The Essentials Council consists of Anglican Renewal Ministries, Barnabas Anglican Ministries and the Prayer Book Society of Canada. Organizers say they believe that Essentials followers stand within the mainstream of global Anglicanism.

Keynote speaker Archbishop Maurice Sinclair of the Southern Cone (of South America) said: “The Anglican Communion does undoubtedly need a more robust lead from its primates in guarding its doctrinal and ethical inheritance. It does urgently need an appropriate mechanism of international decision making, not subject to distorting influences, and not leaving us at the mercy of culture-driven innovations.”

Speaking of his own province, Archbishop Sinclair said, “Anglicanism, which retains the full substance of essential Christian faith, is undoubtedly relevant to the challenges, the longings and the heartbreak of Latin America today.

“By contrast,” he added, “an Anglicanism which sits light on biblical and historic tradition and brings in an alternative sexual ethic, causes scandal and has no place in the republics where we serve.”

However, conference chair George Sinclair (no relation) said that the future of Essentials would lie in conferences, not in political action. “As we are thinking about the next four or five years, political action doesn’t figure in it.” Instead, he said, the council is planning four or five conferences over the next five years, and will hire a part-time staff person to organize them.

As well, the group is planning partnerships with Anglican parishes in Canada that ask for it.

Gerry Taunton, a parishioner in St. Martin’s, North Vancouver, said that he was at the conference “primarily to learn.” Although he has attended St. Martin’s for 10 years, he said, he has just recently been confirmed.

“I was held back by things going on in the Anglican church that seemed to have more to do with people’s political agendas?sometimes I wonder if I’m in the Council of Canadians, or the Anglican Church of Canada.” This kind of conference, he added, “gets back to the basics.”

Heather Searle, 38, a parishioner from St. John (Shaughnessy), Vancouver, also attending her first Essentials conference, said it was “an opportunity to hear people from all across the country and all around the world. ?The strength of this conference is that it starts with the truth of God as revealed in scripture. From that basis we can look at our role as Christian people in the world.”

Rev. Joy Vernon of Duncan, B.C., said that the outside perception of Essentials people troubles her. “It’s very sad that Essentials is perceived in a box and that some people would link gay-bashing with our focus. It is not even discussed, and is not on the agenda. I have no patience with any Christian, anywhere, who gay- bash. It saddens me.”

Doris Mills, 79, of Mission, B.C., said the conference was “a real triumph for Anglicanism. It’s God’s church and He won’t let it go where He doesn’t want it to go.”

Ms. Mills, who sat through plenary sessions on the seat of her walker, and also attended workshops on medical ethics and on prayer, added that she dislikes intolerance. “A closed mind is intellectual suicide,” she said with a smile. Asked about comments made from the podium on same-sex unions, Ms.
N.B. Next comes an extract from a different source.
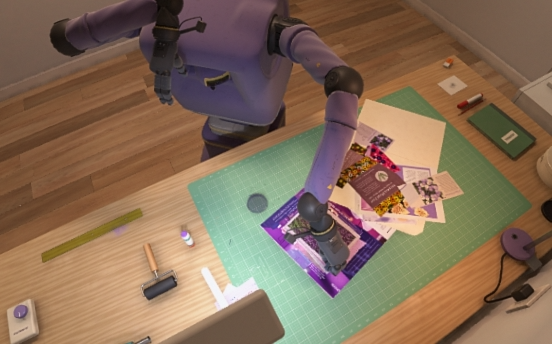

Mills said, “I’m not vicious about it. I don’t condone the sin, but I can still love the sinner. I think the blessings are very personal, between Christ and the persons involved. I don’t feel I have the right to judge.”

The conference had an abundance of news from the Third World. Bishop Josiah Idowu-Fearon riveted 1,000 people at a Sunday evening worship service at the university conference centre with stories of violence against Christians in his home country of Nigeria where Muslim Sharia law is practised in the north.

Conversion to Christianity, he said, is punishable by death.

At the end of the Sunday evening service, clergy from the diocese of New Westminster were invited to the front for a blessing by another keynote speaker, Archbishop Yong Ping Chung, of the Province of South Asia. The 26 men and women wrapped their arms around each other as they stood in a semicircle in front of the podium.